Sanyo Shokai, a major apparel company whose business performance deteriorated due to the termination of contracts with famous overseas brands, promoted reforms such as the closure of unprofitable stores, and as a result, operating profit, which indicates the profit of its core business, turned profitable for the first time in seven years in the one-year financial results to February.

Sanyo Shokai is a major Japanese apparel company that develops clothing brands mainly in department stores, but its business performance deteriorated rapidly after the license agreement with the famous British brand "Burberry Group" ended eight years ago.

After that, we launched new brands and opened stores in order to secure sales, but sales were not good and we continued to lose money.

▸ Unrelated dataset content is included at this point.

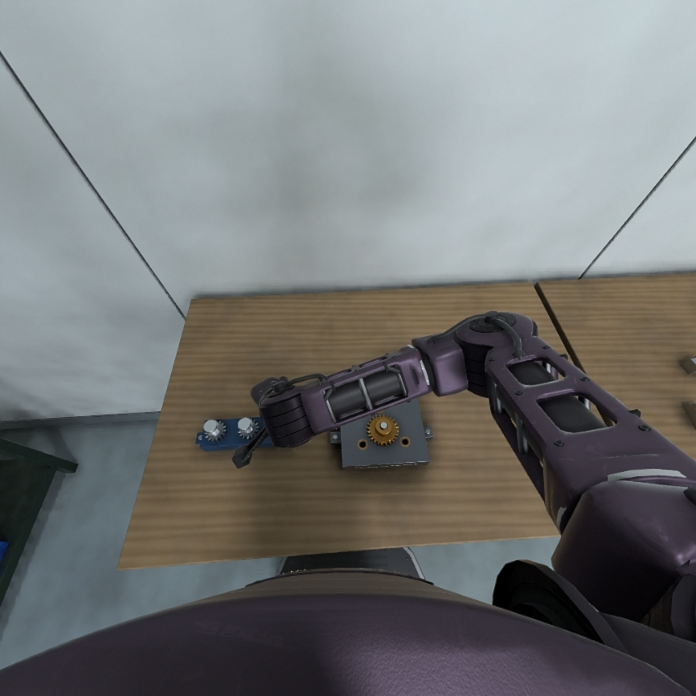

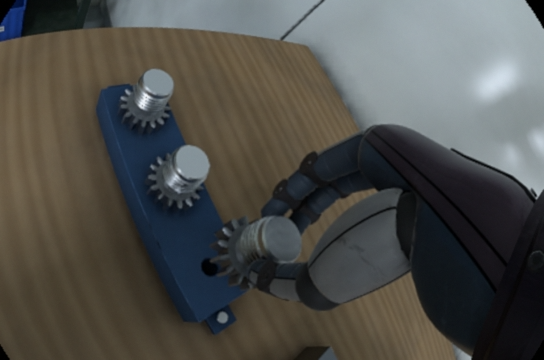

On the other hand, the company has been promoting structural reforms such as drastically closing unprofitable stores and implementing voluntary employee retirement, as well as reducing unsold inventory by narrowing down the types of products.

According to the financial results of the entire Group for the year to February 8, operating income, which indicates the earnings of the core business, was 14.2 billion yen, returning to profitability for the first time in seven quarters.

This was due to progress in reducing expenses in line with the structural reforms to date, the removal of restrictions on movement due to the coronavirus pandemic, and an increase in sales of suits and coats at department stores and directly managed stores.

Regarding future management, President Shinji Oe said at the press conference, "We were able to strengthen our earnings base due to the effects of structural reforms, and we would like to further accelerate the improvement of our products by selling out limited products."